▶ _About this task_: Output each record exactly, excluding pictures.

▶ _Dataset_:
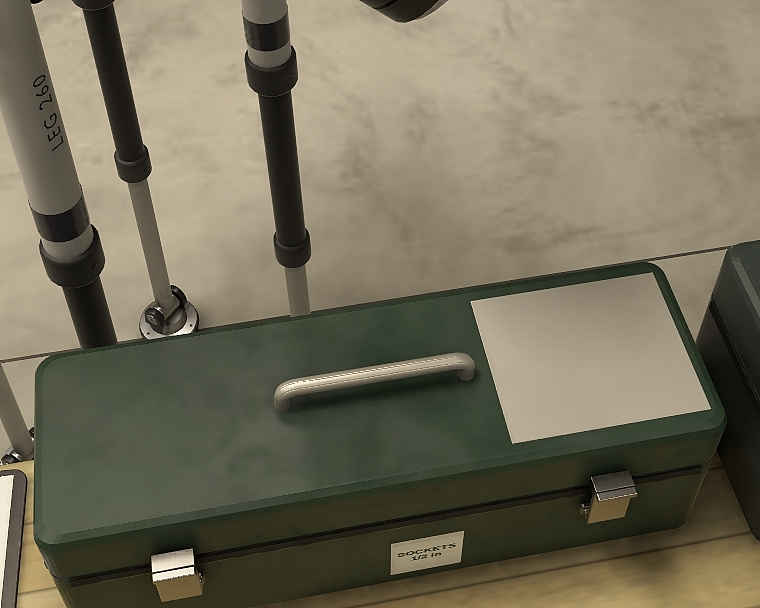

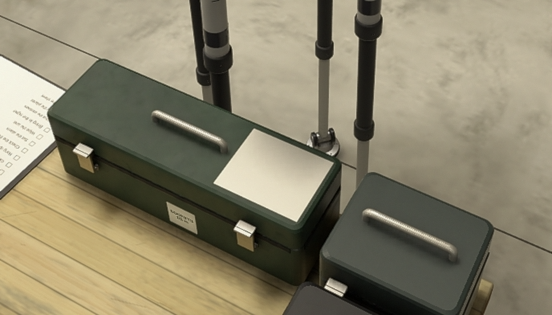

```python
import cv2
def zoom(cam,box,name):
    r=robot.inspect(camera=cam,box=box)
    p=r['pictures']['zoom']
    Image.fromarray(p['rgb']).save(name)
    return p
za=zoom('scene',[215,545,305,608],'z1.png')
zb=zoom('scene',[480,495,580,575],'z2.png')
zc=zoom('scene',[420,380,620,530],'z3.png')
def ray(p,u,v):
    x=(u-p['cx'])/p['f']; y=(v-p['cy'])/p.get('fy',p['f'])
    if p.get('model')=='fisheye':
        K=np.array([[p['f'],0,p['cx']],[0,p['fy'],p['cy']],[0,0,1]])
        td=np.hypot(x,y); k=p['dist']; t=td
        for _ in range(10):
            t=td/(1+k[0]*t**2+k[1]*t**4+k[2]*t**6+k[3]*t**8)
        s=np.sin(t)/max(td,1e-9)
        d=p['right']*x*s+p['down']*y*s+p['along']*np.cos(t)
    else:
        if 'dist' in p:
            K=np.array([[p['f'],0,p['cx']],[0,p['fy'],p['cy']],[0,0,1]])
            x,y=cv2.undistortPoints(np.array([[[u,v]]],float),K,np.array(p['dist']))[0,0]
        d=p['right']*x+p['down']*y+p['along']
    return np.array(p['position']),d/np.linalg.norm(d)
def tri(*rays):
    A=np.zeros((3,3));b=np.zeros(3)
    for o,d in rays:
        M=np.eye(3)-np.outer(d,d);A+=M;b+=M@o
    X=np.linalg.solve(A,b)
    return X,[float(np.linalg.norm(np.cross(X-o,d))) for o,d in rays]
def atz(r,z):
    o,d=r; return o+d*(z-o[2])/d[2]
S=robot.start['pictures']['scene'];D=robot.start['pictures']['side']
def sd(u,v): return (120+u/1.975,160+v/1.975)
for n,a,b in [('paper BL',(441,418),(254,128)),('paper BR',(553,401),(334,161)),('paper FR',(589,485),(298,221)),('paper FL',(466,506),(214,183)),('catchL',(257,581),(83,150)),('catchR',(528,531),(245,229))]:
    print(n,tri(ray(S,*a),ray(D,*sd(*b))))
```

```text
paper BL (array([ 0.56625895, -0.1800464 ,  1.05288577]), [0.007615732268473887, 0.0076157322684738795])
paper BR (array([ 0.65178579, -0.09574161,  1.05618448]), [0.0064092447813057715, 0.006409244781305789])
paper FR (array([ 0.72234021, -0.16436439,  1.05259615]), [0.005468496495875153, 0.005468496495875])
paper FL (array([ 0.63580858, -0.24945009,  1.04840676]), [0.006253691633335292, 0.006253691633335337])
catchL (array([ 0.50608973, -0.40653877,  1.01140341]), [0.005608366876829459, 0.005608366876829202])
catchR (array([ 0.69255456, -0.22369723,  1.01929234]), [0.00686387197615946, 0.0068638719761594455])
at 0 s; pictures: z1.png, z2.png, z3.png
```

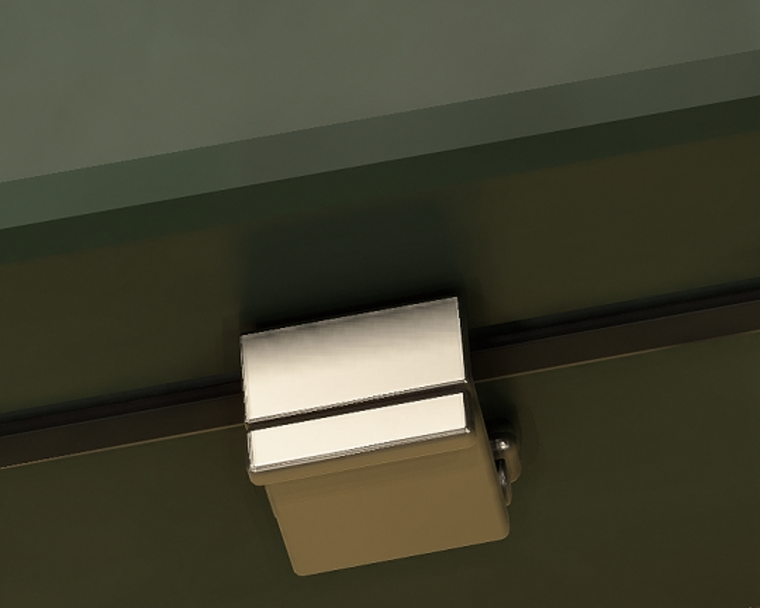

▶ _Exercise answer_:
```python
import cv2
def zoom(cam,box,name):
    r=robot.inspect(camera=cam,box=box)
    p=r['pictures']['zoom']
    Image.fromarray(p['rgb']).save(name)
    return p
za=zoom('scene',[215,545,305,608],'z1.png')
zb=zoom('scene',[480,495,580,575],'z2.png')
zc=zoom('scene',[420,380,620,530],'z3.png')
def ray(p,u,v):
    x=(u-p['cx'])/p['f']; y=(v-p['cy'])/p.get('fy',p['f'])
    if p.get('model')=='fisheye':
        K=np.array([[p['f'],0,p['cx']],[0,p['fy'],p['cy']],[0,0,1]])
        td=np.hypot(x,y); k=p['dist']; t=td
        for _ in range(10):
            t=td/(1+k[0]*t**2+k[1]*t**4+k[2]*t**6+k[3]*t**8)
        s=np.sin(t)/max(td,1e-9)
        d=p['right']*x*s+p['down']*y*s+p['along']*np.cos(t)
    else:
        if 'dist' in p:
            K=np.array([[p['f'],0,p['cx']],[0,p['fy'],p['cy']],[0,0,1]])
            x,y=cv2.undistortPoints(np.array([[[u,v]]],float),K,np.array(p['dist']))[0,0]
        d=p['right']*x+p['down']*y+p['along']
    return np.array(p['position']),d/np.linalg.norm(d)
def tri(*rays):
    A=np.zeros((3,3));b=np.zeros(3)
    for o,d in rays:
        M=np.eye(3)-np.outer(d,d);A+=M;b+=M@o
    X=np.linalg.solve(A,b)
    return X,[float(np.linalg.norm(np.cross(X-o,d))) for o,d in rays]
def atz(r,z):
    o,d=r; return o+d*(z-o[2])/d[2]
S=robot.start['pictures']['scene'];D=robot.start['pictures']['side']
def sd(u,v): return (120+u/1.975,160+v/1.975)
for n,a,b in [('paper BL',(441,418),(254,128)),('paper BR',(553,401),(334,161)),('paper FR',(589,485),(298,221)),('paper FL',(466,506),(214,183)),('catchL',(257,581),(83,150)),('catchR',(528,531),(245,229))]:
    print(n,tri(ray(S,*a),ray(D,*sd(*b))))
```

```text
paper BL (array([ 0.56625895, -0.1800464 ,  1.05288577]), [0.007615732268473887, 0.0076157322684738795])
paper BR (array([ 0.65178579, -0.09574161,  1.05618448]), [0.0064092447813057715, 0.006409244781305789])
paper FR (array([ 0.72234021, -0.16436439,  1.05259615]), [0.005468496495875153, 0.005468496495875])
paper FL (array([ 0.63580858, -0.24945009,  1.04840676]), [0.006253691633335292, 0.006253691633335337])
catchL (array([ 0.50608973, -0.40653877,  1.01140341]), [0.005608366876829459, 0.005608366876829202])
catchR (array([ 0.69255456, -0.22369723,  1.01929234]), [0.00686387197615946, 0.0068638719761594455])
at 0 s; pictures: z1.png, z2.png, z3.png
```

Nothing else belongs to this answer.